How people pay bills, shop online, open accounts and experience their finances is evolving quickly. Fintech innovations are altering the way consumers think about and relate to money. The COVID-19 pandemic has only accelerated the digital transition. The shifting reality of how finances are managed is underway. Bank branches and paper checks are an afterthought to a growing number of consumers. Eight in 10 Americans are linking their bank accounts digitally, using these connections to automate everyday tasks like paying credit card and utility bills, according to Mastercard’s new study, The Rise of Open Banking

 

The sea change in consumer expectations is already in motion. With every leap in speed, security, and ease of use, open banking apps and services usher in the next generation of finance. The advent of the internet has trained the human mind to process far more information than in the past, and to do it quickly. When it comes to their personal finances, people want the real-time data whenever they want it. Save them time and money, and enhance their financial health, or they won’t adopt your platform.

1. Saving More Time, Creating Less Work

Just a handful of years ago, a group of friends out to dinner would have to all reach into their wallets and purses, chip in cash, write a check or stack a pile of credit cards on top of the bill, and wait for the server to swipe them all. With the massive adoption and growth of P2P payment apps, these antiquated processes are quickly becoming a thing of the past. 

In real time, payments can be split between friends with a few taps on the mobile screen. Digital wallets allow a busy shopper to tap their phone against a payment terminal and breeze through checkout at retail stores. Encrypted credit card info auto-populates, saving time and reducing user error when shopping online. The countless hours these new processes save is the biggest driver for adoption. 59% of study respondents cited this as their number one motivator. 

2. Saving Money

65% of Americans don’t know how much money they spent last month. Saving doesn’t come naturally to many people, and our emotionally-charged relationship with money certainly doesn’t help. So much emphasis is placed on new and better ways to spend that saving becomes just a lurking afterthought. Open banking innovators are addressing this huge segment of consumers with a rich slate of apps and services. AI and machine-learning engines do the heavy lifting of savings calculation, goal-setting and projection, raising the level of users’ financial literacy. 42% of Americans surveyed wanted help saving their money, and trust technology to give them the advantage they need.

Open banking technology powers some of the most effective fintech apps for saving money, using artificial intelligence and machine learning to take a deep dive into spending habits and cash flow. Some even gamify finances, injecting the process with fun and some healthy self-competition. 

3. Improving Financial Health

Open banking and AI make a powerful duo. Open banking connections to third-party financial service providers are flipping the data experience to favor the consumer. Anyone can download a financial management app, grant permission to access their bank accounts, and be guided easily through opening accounts, investment suggestions, and loan applications. This happens in moments, not hours or days. 
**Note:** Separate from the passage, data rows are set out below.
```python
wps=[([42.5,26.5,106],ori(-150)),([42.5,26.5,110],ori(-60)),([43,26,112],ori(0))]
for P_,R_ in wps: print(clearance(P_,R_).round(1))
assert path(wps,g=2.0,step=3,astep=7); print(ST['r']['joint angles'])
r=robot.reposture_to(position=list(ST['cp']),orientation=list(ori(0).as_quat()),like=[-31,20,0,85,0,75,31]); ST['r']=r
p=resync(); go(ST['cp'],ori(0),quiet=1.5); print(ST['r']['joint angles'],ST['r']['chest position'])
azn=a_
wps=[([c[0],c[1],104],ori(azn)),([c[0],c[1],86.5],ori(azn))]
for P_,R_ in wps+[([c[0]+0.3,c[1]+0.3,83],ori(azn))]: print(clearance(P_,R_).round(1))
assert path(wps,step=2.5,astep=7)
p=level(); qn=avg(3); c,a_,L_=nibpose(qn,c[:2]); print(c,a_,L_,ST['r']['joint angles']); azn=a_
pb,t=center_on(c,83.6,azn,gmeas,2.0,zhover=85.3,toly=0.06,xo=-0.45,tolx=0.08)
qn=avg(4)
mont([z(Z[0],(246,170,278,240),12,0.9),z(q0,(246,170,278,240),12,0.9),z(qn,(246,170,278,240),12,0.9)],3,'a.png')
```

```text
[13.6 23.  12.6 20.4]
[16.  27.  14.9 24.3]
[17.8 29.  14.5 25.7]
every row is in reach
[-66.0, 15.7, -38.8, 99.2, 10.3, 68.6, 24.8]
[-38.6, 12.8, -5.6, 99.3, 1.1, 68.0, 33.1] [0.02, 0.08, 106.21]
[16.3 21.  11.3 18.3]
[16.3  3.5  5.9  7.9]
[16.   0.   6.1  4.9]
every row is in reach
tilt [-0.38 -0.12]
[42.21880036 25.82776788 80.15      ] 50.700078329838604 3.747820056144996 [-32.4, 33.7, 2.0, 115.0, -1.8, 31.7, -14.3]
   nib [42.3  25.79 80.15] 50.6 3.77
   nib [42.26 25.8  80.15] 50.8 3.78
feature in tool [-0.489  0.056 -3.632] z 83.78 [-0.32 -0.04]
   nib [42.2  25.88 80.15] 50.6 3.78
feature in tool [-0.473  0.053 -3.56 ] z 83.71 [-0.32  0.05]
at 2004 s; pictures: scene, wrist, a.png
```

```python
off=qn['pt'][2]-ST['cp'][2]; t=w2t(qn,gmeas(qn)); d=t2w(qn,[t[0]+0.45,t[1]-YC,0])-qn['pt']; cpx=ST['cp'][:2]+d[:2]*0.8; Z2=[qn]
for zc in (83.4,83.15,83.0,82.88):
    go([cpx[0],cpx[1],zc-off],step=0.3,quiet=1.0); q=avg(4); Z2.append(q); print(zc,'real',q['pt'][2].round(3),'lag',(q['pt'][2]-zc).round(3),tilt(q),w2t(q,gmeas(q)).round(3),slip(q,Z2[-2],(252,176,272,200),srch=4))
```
Fintech AI systems process massive amounts of data in milliseconds. App and service developers can leverage this power to analyze a consumer’s subscription payments, utility bills, direct deposits and loan obligations near-instantaneously. Machine learning and AI engines can use this rich, real-time data to suggest smart financial planning and investing options. It’s a growing expectation that has to be accounted for in app development. Exposure to the open banking ecosystem is raising the level of consumer financial literacy, and it’s happening quickly. As a result, financial decision-making can improve dramatically. Consumers are seeing the positive results of adoption in their bank balances: 35% of respondents to the survey say improved financial health is why they use fintech. 

4. Automate It!

No one leaps out of bed in the morning in wild anticipation of paying the electricity bill. Mundane, time-consuming financial tasks don’t actually have to absorb anyone’s time. Open banking allows easy setup and maintenance of connections to financial institutions, allowing consumers to set a variety of monthly payments and subscriptions to auto-pay. With the average consumer spending $273 per month on a mixed bag of small payments, automation saves a considerable amount of time, and it ensures payments aren’t missed. U.S. households average nine separate payments per month just for entertainment subscriptions. Add gym memberships, retail subscriptions and utilities to an ever-growing list of small, recurring transactions, and the benefit of utilizing technology to manage these payments becomes obvious. 26% of North Americans surveyed are attracted to technology to help them automate these little chores, freeing up their time for more important concerns. 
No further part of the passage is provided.